Они смеются, как будто жизнь – это шутка, а чахотка Паоло – лишь фарс, задуманный Создателем, будто можно вернуться назад и все уладить. Но нет, и это самое смешное: все взаправду, привычный мир рушится, рвется.
Смех Паоло превращается в кашель. Иньяцио бежит, протягивает ему таз, в который брат сплевывает сгустки крови и слизи.
Иньяцио обнимает его. Паоло очень худой. Болезнь съела его, оставив лишь кожу да кости, – оболочку, вместилище неукротимого духа, который не хочет сдаваться. Еще нет.
Когда Винченцо через несколько дней откроет двери, он увидит на пороге человека в черной сутане с фиолетовой столой. Это священник из Оливуццы, дон Сорче. Лицо у него раскраснелось от жары.
– Твоя мать послала за мной. Где она? – спросит он.
– Идемте со мной, скорее, – ответит вместо него подошедшая служанка.
Мальчик увидит, как они исчезают за углом. Из сада, из-за распахнутой двери, доносится запах лета и тепла.
Беги, Винченцо, беги прочь! Он не хочет ничего знать, ничего слышать.
Иньяцио приходит, когда все уже кончено.
Джузеппина сидит у изножья кровати. Молчит, не плачет. Покусывает костяшки пальцев. В руках у нее четки. Кажется, она где-то далеко, может, так оно и есть.
Взгляд ее неподвижно устремлен на мертвое тело.
– Нужна хорошая одежда, – тихо произносит она.
Иньяцио механически отвечает «да».
– Я поеду на виа Матерассаи, позабочусь о похоронах. Скажу Маурицио Реджо, чтобы закрыл лавку на два дня. – Он делает паузу. – Нужно написать Маттии и нашим родственникам в Баньяре. Винченцо я возьму с собой.

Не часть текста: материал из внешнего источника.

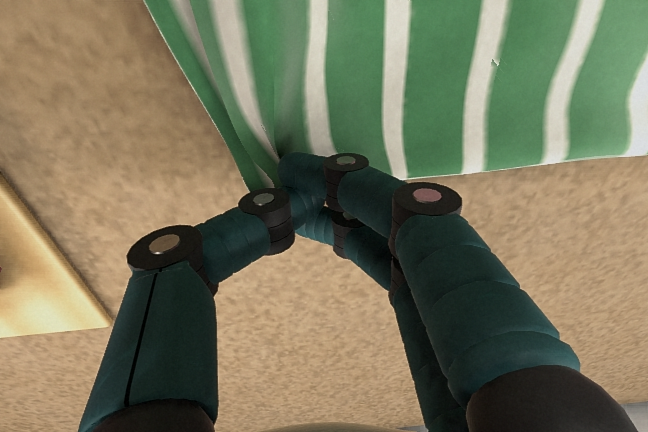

– Мессы. Нужно заказать мессы, отмолить его душу, ведь он раскаялся в том, что причинил сестре столько зла. Он сам сказал мне, когда я меняла ему ночную сорочку после исповеди. И милостыня сиротам. Скажи Виктории, пусть она позаботится об этом. – Голос у Джузеппины глухой, хриплый.
Иньяцио кивает. Задерживает воздух в груди. Дышит, он еще может дышать.
Подходит к телу Паоло. Оно еще хранит тепло: кожа на лице прозрачная; руки, когда-то сильные и мозолистые, теперь как тонкие ветви. Голова и борода побелели.
Протягивает руку, гладит лицо брата. Потом наклоняется, целует покойного в лоб и замирает так, прижавшись губами к его коже. Боль комком стоит в горле.
Он будет помнить это всю жизнь. Поцелуй – это обещание, безмолвная клятва, которую слышат только они с Паоло.